Infectious Theory of Alzheimer Disease Draws Fresh Interest

Bret S. Stetka, MD

Disclosures

November 14, 2018

The hallmark pathology of Alzheimer's is accumulation of a protein called amyloid in the brain. Many researchers have assumed that these aggregates, or plaques, are simply a byproduct of some other process at the core of the disease. Other scientists posit that the protein itself contributes to the condition in some way.

The theory that amyloid is the root cause of Alzheimer's is losing steam. But the protein may still contribute to the disease, even if it winds up being deemed infectious.

Work by Harvard neuroscientist Rudolph Tanzi[6] suggests that it might be a bit of both. Along with colleague Robert Moir, Tanzi has shown that amyloid is lethal to viruses and bacteria in the test tube and also in mice. He now believes that the protein is part of our ancient immune system that, like antibodies, ramps up its activity to help fend off unwanted bugs.

So does that mean that the microbe is the cause of Alzheimer's, and amyloid a harmless reaction to it? According to Tanzi, it's not that simple.

Tanzi believes that in many cases of Alzheimer's, microbes are probably the initial seed that sets off a toxic tumble of molecular dominoes. Early in the disease process, amyloid protein builds up to fight infection, yet too much of the protein begins to impair function of neurons in the brain. The excess amyloid then causes another protein, tau, to form tangles, which further harm brain cells.

But as Tanzi explains, the ultimate neurologic insult in Alzheimer's is the body's reaction to this neurotoxic mess. All of the excess protein revs up the immune system, causing inflammation—and it's this inflammation that does the most damage to the Alzheimer's-afflicted brain.

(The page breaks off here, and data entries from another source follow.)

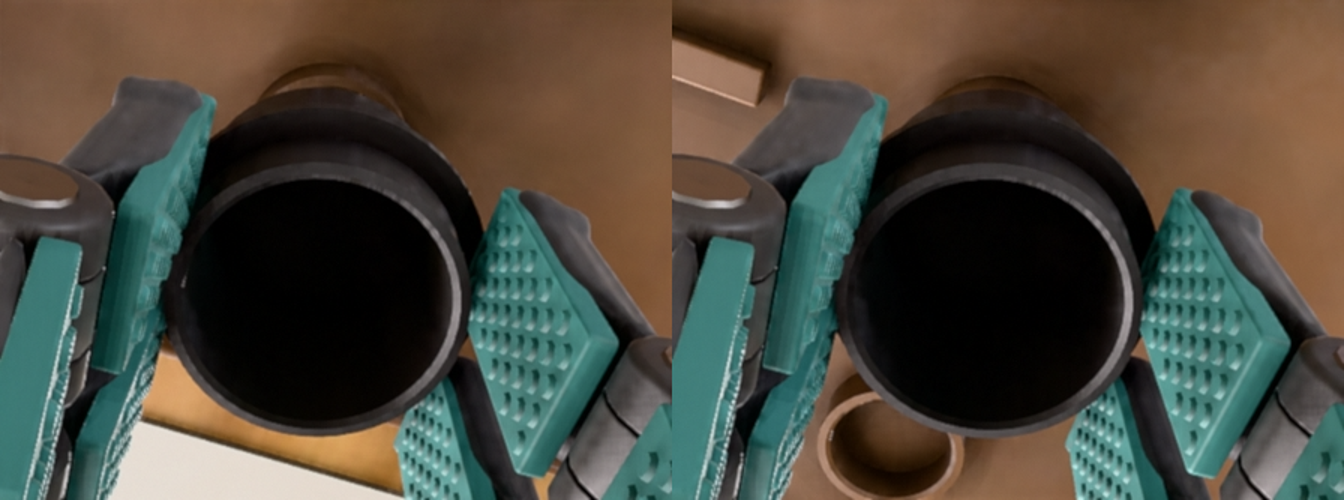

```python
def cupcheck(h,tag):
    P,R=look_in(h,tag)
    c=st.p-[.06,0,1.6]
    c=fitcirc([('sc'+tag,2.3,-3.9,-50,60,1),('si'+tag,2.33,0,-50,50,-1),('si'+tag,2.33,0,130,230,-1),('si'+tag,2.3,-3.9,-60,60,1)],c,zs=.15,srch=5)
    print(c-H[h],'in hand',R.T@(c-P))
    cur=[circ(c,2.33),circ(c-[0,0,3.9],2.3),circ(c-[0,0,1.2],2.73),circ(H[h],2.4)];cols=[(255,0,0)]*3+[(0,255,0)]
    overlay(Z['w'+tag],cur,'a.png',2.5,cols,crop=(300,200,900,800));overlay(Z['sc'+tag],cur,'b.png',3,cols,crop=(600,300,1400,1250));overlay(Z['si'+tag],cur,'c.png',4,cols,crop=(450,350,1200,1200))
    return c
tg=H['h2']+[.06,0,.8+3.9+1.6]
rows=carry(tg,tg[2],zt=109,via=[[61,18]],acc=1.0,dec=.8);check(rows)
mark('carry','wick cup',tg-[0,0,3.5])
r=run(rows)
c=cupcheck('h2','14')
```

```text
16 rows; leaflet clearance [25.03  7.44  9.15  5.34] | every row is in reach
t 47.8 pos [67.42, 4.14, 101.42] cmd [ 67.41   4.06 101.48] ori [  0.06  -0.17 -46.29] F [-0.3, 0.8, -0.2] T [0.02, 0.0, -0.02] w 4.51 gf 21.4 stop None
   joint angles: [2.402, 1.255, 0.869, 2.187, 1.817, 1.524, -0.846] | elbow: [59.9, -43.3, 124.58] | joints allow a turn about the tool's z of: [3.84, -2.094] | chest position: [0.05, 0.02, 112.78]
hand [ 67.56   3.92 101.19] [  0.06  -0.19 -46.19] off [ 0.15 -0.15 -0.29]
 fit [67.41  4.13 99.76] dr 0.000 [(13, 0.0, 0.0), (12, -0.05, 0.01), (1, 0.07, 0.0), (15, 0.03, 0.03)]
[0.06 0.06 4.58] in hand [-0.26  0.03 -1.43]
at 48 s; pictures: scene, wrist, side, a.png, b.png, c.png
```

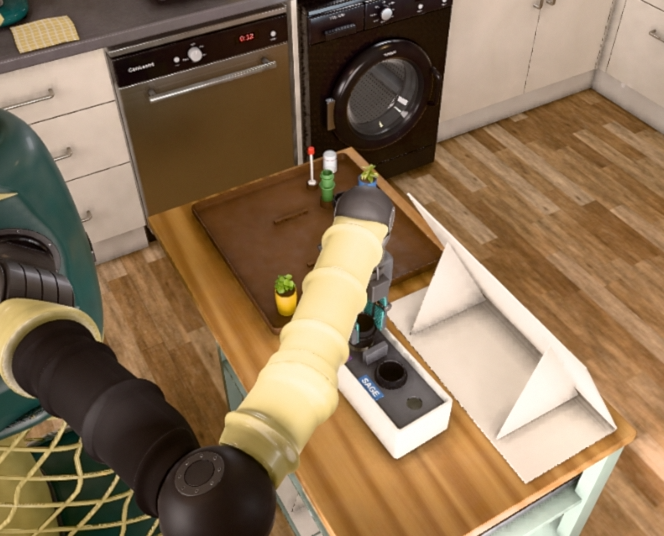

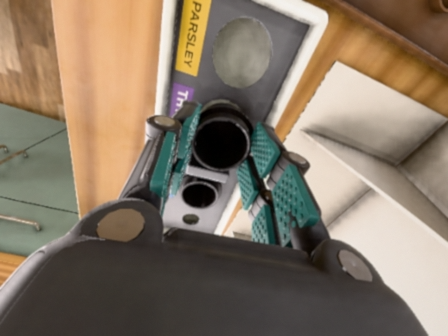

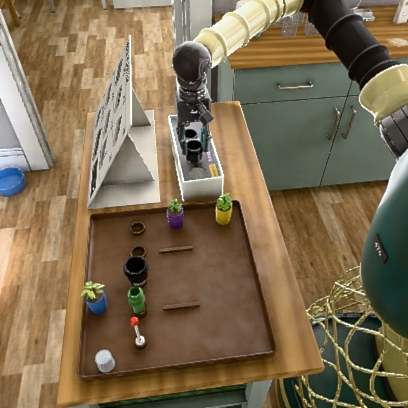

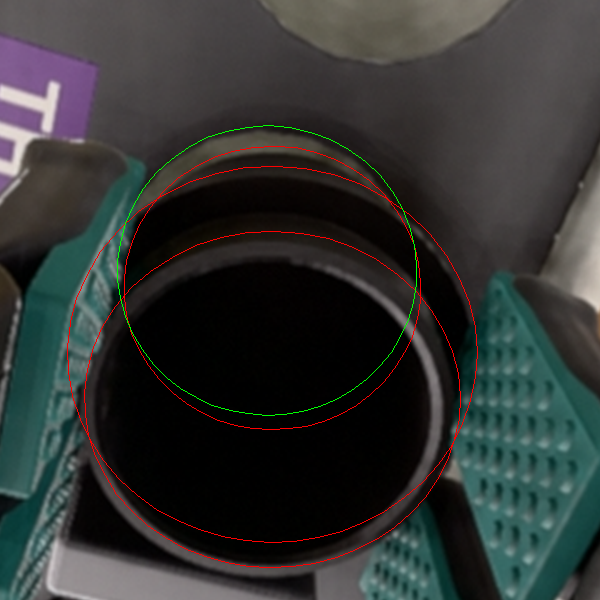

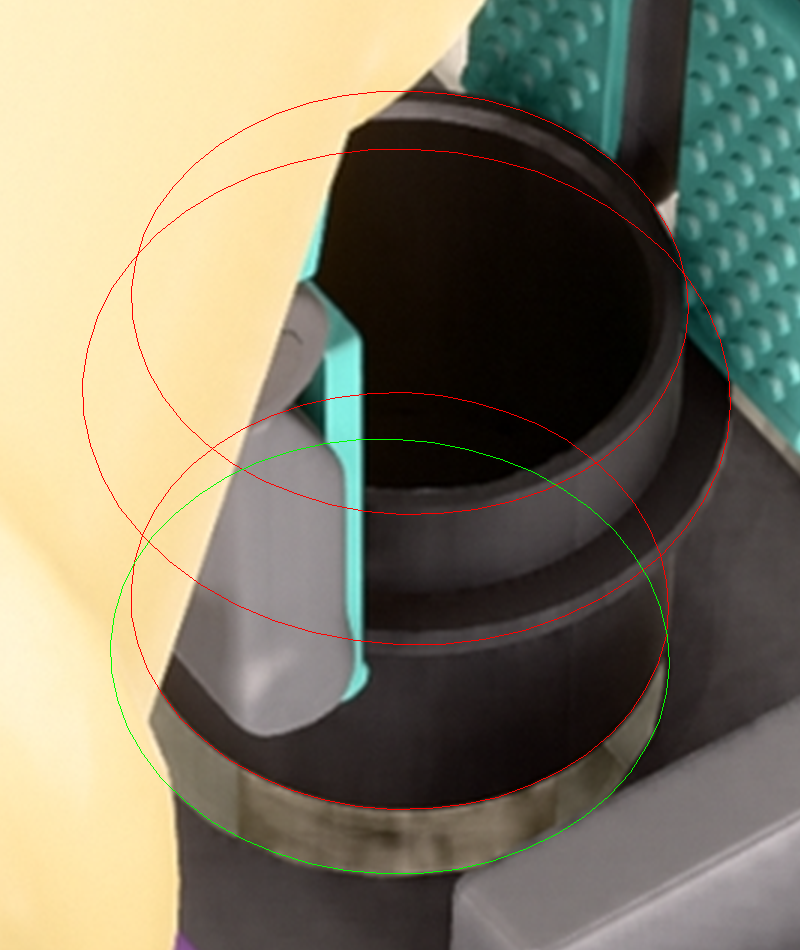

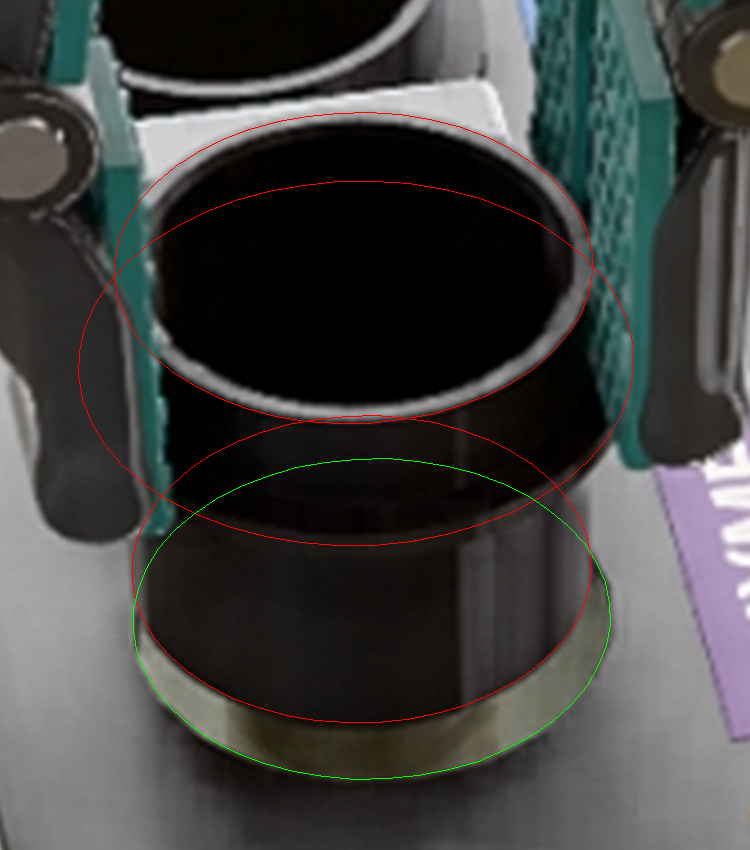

What does this say about the future of treatment? Possibly a lot. Tanzi envisions a day when people are screened at, say, 50 years old. "If their brains are riddled with too much amyloid," he says, "we knock it down a bit with antiviral medications. It's just like how you are prescribed preventive drugs if your cholesterol is too high."

Tanzi feels that microbes are just one possible seed for the complex pathology behind Alzheimer's. Genetics may also play a role, as certain genes produce a type of amyloid more prone to clumping up. He also feels that environmental factors like pollution might contribute.

Dr James Burke, professor of medicine and psychiatry at Duke University's Alzheimer's Disease Research Center, isn't willing to abandon the amyloid theory altogether but agrees that it's time for the field to move on. "There may be many roads to developing Alzheimer's disease, and it would be shortsighted to focus just on amyloid and tau," he says. "A million-dollar prize is attention-getting, but the reward for identifying a treatable target to delay or prevent Alzheimer's disease is invaluable."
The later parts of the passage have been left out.